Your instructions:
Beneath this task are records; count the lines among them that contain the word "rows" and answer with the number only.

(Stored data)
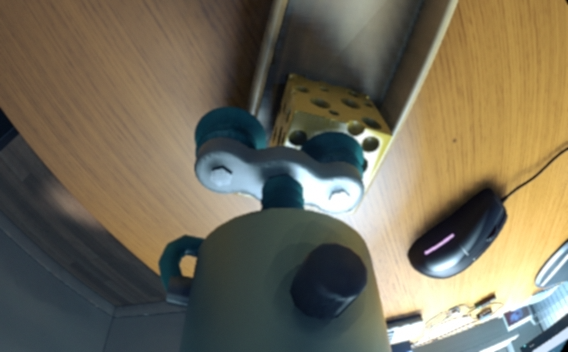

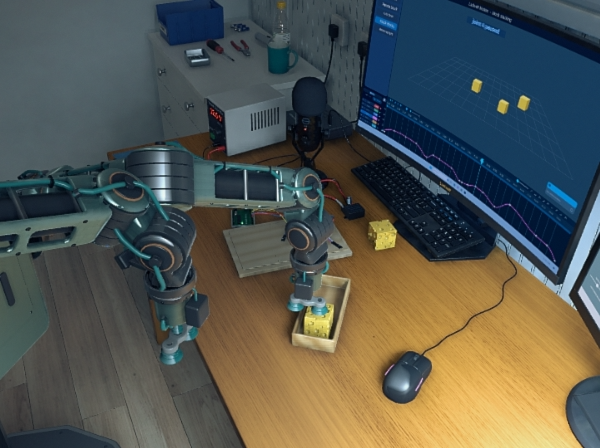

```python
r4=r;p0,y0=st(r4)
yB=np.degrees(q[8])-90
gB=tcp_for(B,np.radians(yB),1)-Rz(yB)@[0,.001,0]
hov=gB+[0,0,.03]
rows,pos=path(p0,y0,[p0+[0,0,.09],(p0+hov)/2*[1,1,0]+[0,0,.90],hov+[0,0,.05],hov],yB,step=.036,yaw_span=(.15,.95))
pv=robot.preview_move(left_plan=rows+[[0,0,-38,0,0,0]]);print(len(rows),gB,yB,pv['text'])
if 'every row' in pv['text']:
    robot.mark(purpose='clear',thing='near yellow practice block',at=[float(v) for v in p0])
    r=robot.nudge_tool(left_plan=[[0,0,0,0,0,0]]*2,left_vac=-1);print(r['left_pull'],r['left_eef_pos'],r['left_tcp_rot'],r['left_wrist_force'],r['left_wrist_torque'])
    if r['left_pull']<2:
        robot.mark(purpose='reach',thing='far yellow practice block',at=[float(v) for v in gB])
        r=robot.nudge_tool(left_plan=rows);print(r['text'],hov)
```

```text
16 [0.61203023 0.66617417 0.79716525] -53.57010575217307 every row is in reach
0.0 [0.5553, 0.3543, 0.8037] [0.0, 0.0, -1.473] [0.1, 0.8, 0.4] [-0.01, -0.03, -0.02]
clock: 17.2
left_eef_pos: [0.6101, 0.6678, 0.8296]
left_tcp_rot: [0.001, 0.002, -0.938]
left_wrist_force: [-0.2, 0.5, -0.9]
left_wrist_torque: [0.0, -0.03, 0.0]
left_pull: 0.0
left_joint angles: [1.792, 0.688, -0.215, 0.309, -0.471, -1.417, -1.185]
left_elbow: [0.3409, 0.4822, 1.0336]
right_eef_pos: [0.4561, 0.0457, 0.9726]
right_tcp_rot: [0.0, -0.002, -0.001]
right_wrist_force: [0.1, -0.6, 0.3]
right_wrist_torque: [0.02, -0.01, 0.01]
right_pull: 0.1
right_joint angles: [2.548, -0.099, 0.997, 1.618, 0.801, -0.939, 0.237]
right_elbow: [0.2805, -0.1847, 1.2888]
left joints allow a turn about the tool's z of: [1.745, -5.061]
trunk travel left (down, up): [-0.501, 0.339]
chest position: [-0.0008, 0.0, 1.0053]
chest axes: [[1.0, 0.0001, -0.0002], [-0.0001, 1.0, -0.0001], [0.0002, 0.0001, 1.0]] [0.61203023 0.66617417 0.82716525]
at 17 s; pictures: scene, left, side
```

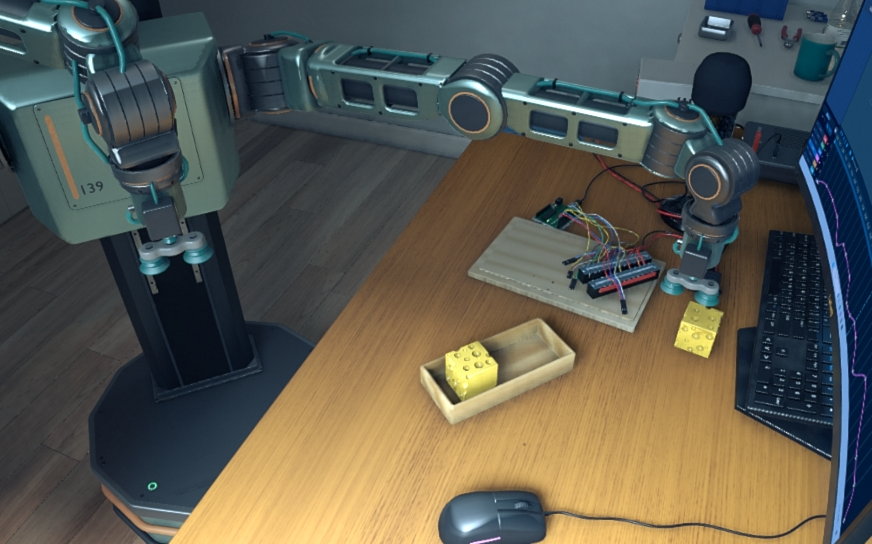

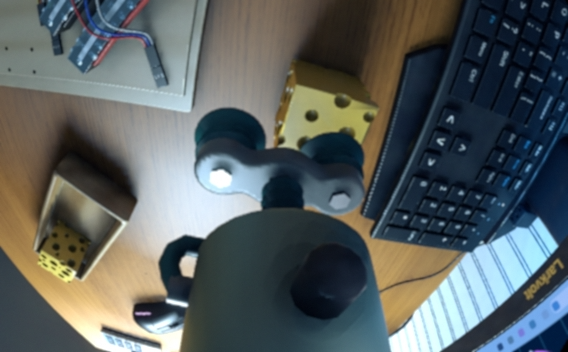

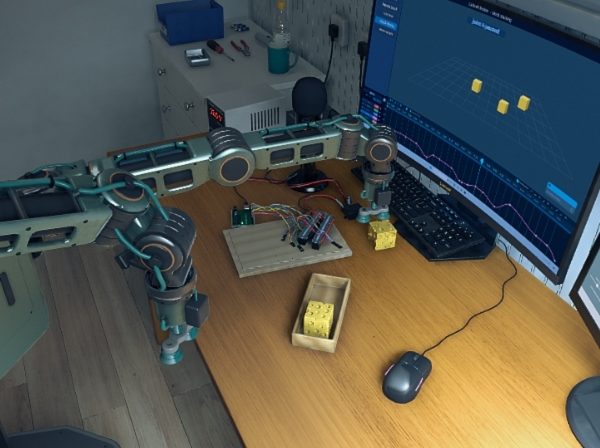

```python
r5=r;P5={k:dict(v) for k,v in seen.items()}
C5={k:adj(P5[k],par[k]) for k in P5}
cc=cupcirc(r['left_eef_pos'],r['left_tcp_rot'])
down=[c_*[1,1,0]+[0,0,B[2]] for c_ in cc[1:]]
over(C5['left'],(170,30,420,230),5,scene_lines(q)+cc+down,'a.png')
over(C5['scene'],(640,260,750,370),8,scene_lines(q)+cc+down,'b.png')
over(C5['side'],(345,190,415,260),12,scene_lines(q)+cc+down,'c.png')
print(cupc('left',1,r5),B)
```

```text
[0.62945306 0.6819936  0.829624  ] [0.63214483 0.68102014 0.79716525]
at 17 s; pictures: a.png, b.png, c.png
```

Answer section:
3